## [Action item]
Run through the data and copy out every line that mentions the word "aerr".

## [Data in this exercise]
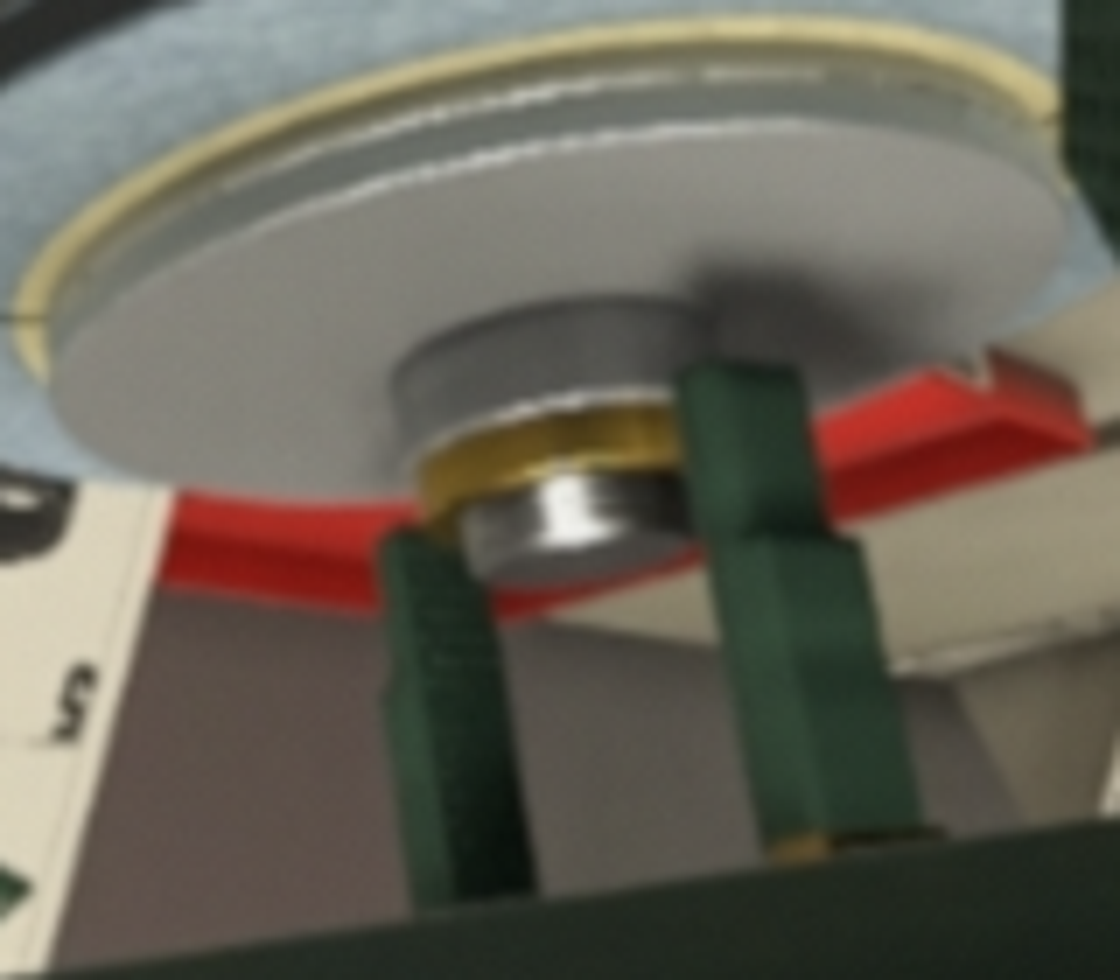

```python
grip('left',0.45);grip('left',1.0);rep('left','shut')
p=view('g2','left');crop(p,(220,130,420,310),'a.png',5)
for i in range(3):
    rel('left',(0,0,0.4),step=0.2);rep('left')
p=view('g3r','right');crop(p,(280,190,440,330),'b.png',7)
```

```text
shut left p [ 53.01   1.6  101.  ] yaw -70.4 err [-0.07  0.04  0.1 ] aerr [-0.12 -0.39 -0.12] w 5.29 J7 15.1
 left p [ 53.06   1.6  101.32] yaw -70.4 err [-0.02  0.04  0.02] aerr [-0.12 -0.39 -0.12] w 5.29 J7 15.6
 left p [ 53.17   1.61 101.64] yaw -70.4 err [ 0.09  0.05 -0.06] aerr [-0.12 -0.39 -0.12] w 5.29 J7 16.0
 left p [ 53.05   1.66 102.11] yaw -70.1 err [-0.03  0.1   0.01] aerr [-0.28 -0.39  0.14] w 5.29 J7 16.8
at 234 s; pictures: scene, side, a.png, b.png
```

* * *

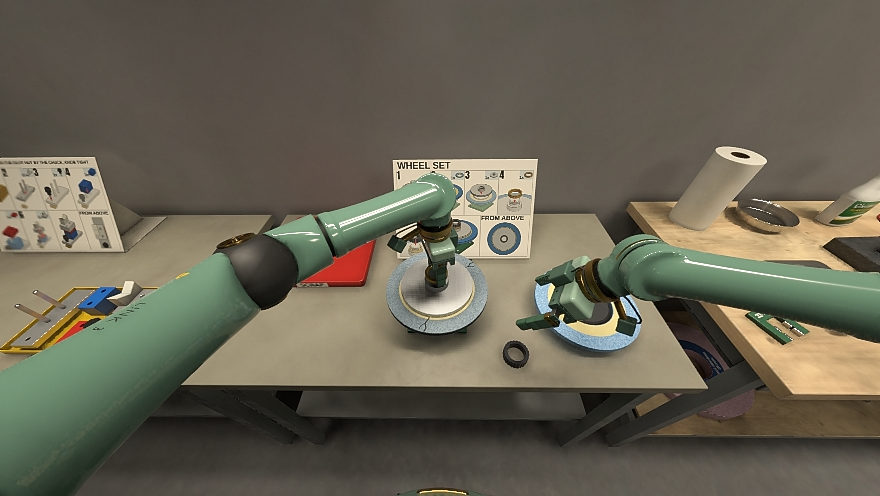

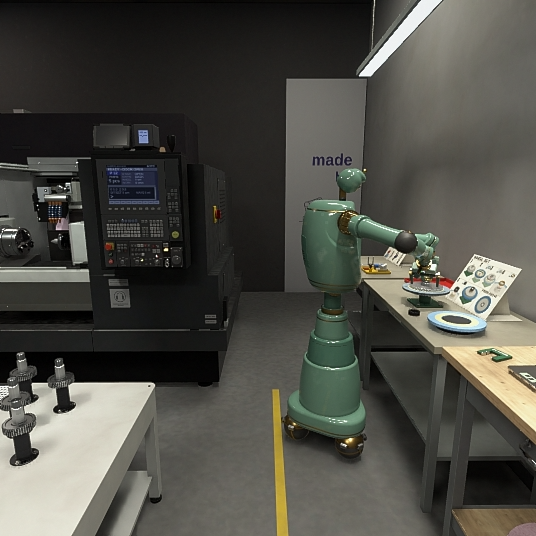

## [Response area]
shut left p [ 53.01   1.6  101.  ] yaw -70.4 err [-0.07  0.04  0.1 ] aerr [-0.12 -0.39 -0.12] w 5.29 J7 15.1
 left p [ 53.06   1.6  101.32] yaw -70.4 err [-0.02  0.04  0.02] aerr [-0.12 -0.39 -0.12] w 5.29 J7 15.6
 left p [ 53.17   1.61 101.64] yaw -70.4 err [ 0.09  0.05 -0.06] aerr [-0.12 -0.39 -0.12] w 5.29 J7 16.0
 left p [ 53.05   1.66 102.11] yaw -70.1 err [-0.03  0.1   0.01] aerr [-0.28 -0.39  0.14] w 5.29 J7 16.8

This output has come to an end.